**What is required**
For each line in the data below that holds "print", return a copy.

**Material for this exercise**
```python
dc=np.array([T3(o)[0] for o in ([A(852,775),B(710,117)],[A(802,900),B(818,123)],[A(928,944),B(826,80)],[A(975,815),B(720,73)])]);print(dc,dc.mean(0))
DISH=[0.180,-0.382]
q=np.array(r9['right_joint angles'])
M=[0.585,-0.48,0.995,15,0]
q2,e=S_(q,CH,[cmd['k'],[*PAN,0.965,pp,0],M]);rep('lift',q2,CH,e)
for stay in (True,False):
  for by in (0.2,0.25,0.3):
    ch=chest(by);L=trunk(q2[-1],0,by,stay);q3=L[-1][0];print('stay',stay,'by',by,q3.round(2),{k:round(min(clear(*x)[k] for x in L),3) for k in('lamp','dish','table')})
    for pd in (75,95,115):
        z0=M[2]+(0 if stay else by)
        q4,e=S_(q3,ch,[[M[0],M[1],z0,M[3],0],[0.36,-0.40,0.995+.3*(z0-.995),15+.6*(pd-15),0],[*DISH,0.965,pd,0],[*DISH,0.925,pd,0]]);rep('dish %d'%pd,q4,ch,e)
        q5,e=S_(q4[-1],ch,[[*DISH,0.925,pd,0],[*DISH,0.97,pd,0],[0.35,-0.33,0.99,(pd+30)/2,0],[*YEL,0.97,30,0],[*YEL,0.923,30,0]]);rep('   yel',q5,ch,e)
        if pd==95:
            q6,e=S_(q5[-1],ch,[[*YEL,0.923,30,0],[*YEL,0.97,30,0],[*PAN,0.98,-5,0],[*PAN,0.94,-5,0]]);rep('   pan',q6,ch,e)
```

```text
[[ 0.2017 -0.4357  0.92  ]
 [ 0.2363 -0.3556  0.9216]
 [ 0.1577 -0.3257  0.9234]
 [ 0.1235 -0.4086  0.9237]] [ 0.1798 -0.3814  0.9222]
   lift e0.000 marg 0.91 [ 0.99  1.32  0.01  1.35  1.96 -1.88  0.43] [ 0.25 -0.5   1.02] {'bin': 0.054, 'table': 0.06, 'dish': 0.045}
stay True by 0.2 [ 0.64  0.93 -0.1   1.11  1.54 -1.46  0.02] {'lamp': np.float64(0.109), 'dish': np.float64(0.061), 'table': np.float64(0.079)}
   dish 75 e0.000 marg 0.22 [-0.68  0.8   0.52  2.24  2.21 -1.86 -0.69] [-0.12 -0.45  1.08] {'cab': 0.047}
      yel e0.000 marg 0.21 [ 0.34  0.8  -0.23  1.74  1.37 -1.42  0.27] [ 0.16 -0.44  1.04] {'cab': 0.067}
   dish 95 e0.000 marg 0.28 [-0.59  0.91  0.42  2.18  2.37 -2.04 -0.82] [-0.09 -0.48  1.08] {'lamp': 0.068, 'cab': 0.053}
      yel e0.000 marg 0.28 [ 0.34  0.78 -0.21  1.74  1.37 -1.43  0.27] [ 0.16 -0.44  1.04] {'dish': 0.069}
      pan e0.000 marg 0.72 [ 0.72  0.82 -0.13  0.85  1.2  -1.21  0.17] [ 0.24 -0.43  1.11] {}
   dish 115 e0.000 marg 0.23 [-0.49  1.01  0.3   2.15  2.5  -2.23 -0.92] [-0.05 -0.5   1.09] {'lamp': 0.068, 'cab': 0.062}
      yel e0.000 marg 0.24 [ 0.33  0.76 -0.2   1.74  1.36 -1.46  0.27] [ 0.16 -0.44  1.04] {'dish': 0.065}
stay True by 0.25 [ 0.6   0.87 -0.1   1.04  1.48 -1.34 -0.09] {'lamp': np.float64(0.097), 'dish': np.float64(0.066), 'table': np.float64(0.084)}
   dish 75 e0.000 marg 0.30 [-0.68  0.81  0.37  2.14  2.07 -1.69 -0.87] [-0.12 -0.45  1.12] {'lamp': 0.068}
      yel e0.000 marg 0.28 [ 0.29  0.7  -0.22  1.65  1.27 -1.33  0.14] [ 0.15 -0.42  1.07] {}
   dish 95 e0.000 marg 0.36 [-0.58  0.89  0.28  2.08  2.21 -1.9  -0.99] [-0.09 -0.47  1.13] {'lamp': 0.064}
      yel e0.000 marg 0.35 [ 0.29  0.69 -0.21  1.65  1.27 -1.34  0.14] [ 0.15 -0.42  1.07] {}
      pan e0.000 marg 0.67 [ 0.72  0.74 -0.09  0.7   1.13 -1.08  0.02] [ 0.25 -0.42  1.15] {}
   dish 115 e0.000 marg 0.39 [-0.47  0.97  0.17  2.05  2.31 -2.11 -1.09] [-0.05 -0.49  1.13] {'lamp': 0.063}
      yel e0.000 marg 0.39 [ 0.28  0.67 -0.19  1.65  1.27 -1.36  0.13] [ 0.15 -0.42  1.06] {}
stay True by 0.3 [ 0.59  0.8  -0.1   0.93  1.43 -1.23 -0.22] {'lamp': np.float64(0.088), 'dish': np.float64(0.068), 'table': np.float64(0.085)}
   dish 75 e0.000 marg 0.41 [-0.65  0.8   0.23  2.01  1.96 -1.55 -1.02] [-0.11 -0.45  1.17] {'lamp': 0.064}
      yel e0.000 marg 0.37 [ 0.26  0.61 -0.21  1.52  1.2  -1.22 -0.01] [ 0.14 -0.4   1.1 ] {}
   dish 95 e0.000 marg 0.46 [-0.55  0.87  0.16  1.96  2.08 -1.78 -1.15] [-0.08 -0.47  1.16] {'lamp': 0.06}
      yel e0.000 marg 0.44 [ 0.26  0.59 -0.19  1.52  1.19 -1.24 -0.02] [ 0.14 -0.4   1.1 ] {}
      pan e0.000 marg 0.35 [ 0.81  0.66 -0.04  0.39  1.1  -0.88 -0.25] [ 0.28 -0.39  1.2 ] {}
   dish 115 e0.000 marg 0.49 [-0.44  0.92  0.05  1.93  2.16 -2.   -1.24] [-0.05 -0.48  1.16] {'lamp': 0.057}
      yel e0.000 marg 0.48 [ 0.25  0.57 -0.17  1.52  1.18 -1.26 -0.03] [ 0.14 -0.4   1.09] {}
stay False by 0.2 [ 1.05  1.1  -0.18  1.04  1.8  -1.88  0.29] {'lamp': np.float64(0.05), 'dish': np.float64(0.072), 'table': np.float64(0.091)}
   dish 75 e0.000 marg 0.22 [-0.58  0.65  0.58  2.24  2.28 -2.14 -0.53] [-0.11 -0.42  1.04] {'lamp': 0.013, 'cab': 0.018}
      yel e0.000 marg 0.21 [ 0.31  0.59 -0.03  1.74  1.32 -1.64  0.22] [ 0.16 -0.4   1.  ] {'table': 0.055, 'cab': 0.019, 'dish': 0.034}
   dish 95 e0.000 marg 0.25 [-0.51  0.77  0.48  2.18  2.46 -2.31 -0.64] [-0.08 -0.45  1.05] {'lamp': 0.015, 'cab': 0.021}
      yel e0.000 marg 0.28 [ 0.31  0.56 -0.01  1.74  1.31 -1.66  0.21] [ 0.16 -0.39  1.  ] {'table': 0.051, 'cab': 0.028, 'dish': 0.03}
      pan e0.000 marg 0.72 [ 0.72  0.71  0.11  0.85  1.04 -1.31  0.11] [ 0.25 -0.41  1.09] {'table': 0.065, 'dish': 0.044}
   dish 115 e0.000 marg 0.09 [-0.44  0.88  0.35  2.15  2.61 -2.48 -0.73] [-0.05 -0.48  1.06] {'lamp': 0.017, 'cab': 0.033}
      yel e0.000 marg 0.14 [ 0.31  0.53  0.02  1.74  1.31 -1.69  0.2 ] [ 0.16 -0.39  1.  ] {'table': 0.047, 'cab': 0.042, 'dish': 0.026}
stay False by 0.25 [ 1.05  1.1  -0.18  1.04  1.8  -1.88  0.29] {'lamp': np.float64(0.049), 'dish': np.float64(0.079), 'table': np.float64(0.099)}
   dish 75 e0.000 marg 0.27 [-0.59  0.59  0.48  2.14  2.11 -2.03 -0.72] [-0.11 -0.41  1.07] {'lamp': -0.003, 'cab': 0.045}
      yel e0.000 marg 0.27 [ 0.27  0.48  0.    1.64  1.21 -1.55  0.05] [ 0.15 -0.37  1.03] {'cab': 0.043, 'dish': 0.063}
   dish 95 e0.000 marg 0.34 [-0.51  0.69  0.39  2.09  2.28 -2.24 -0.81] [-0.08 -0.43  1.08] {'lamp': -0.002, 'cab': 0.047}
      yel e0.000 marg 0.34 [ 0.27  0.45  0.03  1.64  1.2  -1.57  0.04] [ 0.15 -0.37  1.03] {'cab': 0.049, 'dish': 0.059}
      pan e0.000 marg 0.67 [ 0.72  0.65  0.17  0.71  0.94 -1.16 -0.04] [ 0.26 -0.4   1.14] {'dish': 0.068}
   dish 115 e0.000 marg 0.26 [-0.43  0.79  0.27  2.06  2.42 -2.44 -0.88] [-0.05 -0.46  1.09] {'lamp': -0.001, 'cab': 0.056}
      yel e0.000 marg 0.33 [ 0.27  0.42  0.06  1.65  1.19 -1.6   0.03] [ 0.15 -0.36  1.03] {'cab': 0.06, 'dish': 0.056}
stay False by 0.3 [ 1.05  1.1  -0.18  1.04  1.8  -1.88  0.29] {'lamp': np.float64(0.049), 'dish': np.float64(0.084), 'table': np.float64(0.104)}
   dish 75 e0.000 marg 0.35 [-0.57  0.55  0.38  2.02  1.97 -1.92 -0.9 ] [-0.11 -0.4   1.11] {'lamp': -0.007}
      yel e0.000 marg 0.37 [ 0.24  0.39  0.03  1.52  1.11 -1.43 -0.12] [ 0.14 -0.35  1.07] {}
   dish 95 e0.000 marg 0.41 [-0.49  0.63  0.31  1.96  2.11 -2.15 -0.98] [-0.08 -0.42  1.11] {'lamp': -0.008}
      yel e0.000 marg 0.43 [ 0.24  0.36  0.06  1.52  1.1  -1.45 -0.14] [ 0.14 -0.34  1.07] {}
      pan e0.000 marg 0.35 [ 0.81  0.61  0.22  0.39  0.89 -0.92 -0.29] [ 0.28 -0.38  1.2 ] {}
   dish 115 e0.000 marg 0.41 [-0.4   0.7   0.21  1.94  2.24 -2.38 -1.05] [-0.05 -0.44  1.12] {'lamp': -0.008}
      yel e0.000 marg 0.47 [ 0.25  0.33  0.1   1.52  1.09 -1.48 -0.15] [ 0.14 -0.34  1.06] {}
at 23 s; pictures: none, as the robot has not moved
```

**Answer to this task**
dc=np.array([T3(o)[0] for o in ([A(852,775),B(710,117)],[A(802,900),B(818,123)],[A(928,944),B(826,80)],[A(975,815),B(720,73)])]);print(dc,dc.mean(0))
    ch=chest(by);L=trunk(q2[-1],0,by,stay);q3=L[-1][0];print('stay',stay,'by',by,q3.round(2),{k:round(min(clear(*x)[k] for x in L),3) for k in('lamp','dish','table')})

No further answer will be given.